It may sound absurd when I put it like that, but this cuts to the idea that morals are not – and shouldn’t be – simple rules we set in stone then set aside, dusting them off for occasional validation. This is what makes the network framework such a powerful tool. A moral network is as complex, dynamic, and fluid as the situations we encounter.

I believe that we each have a personal responsibility to develop the best moral networks we can – to be the best person we can be. But how do we know whether our complex, dynamic, and fluid morals are appropriate for our complex, dynamic, and fluid world? How do we know if we are “good”?

The simple answer is that we cannot know, but since that is a somewhat dissatisfying conclusion, I’ll carry the question a little further.

My colleague Peter Levine argues the we should evaluate our moral networks along three dimensions: “1) truth, or at least the avoidance of error; 2) community or justice; and 3) happiness or inner peace.”

I find that somewhat dissatisfying as well. First, I could argue against each item on the list: 1) truth is a construct; 2) communal life is not required for morality and 3) well, let’s just say there are far greater virtues than happiness. Second, I could add to the list – perhaps it’s not only a respect for other people that’s required, but a respect for all other life.

But aside from quibbling over the specifics, more deeply I find this model…too static.

Perhaps it’s my background in physics, but I can’t stop thinking in terms of a universe built upon uncertainty, where observation affects measurement, where the “law” of opposites attract is overridden by a force much stronger.

If our moral networks have complex, dynamic, and fluid reactions to the complex, dynamic, and fluid situations we encounter…then it seems like we need complex, dynamic, and fluid measures to evaluate them by.

What do I mean by these terms?

1) Complex. In network analysis terms, you could look at the density of a map – are there many connections between nodes or few? You could also look at how nodes are connected – is there a path from any node to any other node, or do some ideas form their own, isolated network?

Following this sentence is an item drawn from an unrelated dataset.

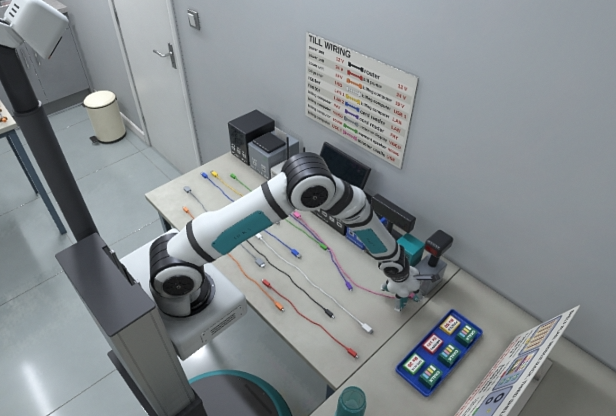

I’d not go so far as to claim there’s an ideal complexity, and I’m not sure complexity should be used to claim that one type of map – eg, all nodes are connected – is better than another. But it does seem like there could be such a thing as too simple a map. If you only had one node, for example, that would be an awful narrow a lens to process everything through.

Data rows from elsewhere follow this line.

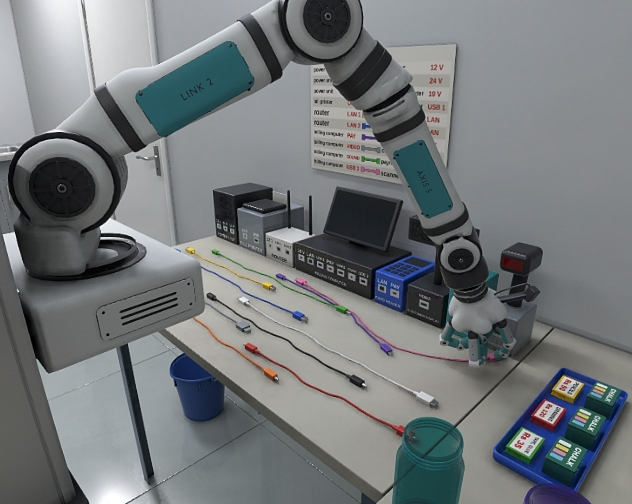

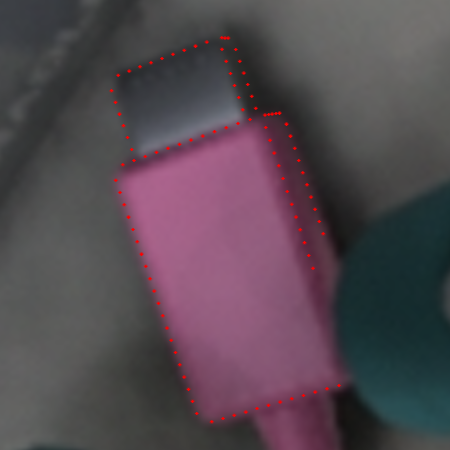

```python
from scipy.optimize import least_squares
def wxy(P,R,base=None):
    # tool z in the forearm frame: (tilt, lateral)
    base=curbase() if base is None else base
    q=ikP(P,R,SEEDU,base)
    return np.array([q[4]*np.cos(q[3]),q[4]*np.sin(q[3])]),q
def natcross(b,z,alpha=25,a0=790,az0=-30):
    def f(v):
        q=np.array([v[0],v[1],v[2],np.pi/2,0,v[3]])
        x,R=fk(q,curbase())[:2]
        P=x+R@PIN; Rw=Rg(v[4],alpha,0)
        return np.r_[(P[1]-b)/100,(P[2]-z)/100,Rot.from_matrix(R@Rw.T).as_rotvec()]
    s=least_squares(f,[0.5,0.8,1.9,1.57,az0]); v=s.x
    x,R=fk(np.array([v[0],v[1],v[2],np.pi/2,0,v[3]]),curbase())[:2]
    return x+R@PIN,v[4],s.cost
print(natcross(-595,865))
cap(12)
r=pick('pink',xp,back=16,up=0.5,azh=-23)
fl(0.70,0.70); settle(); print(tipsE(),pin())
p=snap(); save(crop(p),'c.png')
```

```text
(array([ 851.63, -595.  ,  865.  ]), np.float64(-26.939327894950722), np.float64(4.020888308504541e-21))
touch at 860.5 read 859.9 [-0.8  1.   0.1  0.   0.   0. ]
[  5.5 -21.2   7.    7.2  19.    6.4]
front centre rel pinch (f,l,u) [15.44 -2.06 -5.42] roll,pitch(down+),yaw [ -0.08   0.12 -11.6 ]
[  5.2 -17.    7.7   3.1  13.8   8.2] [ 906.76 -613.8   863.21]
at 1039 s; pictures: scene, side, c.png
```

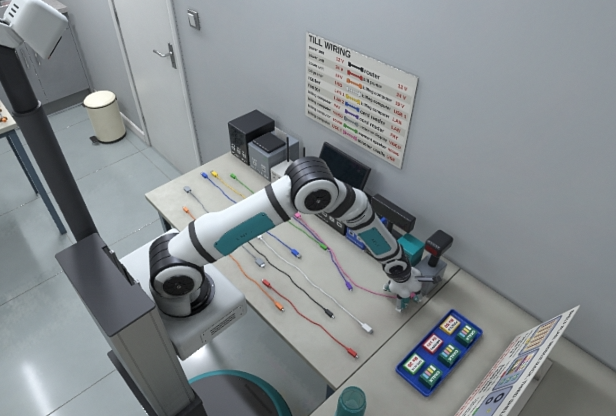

A sufficiently complex map should have conflict and tension. Life has conflict and tension.

2) Dynamic. Your network should be capable of change. Unless you are in a coma or otherwise dead, your network should respond dynamically to situations.

And this is no trivial matter. It’s easy – perhaps even good – to fall into patterns and set routines. But if habit is the state our inertia naturally draws us into, a dynamic engine must counter that stagnation. It’s not uncommon to complain of people who’ve become too set in their ways. Consistency and sustainability are perfectly admirable traits, but staying the course can also be the road to damnation.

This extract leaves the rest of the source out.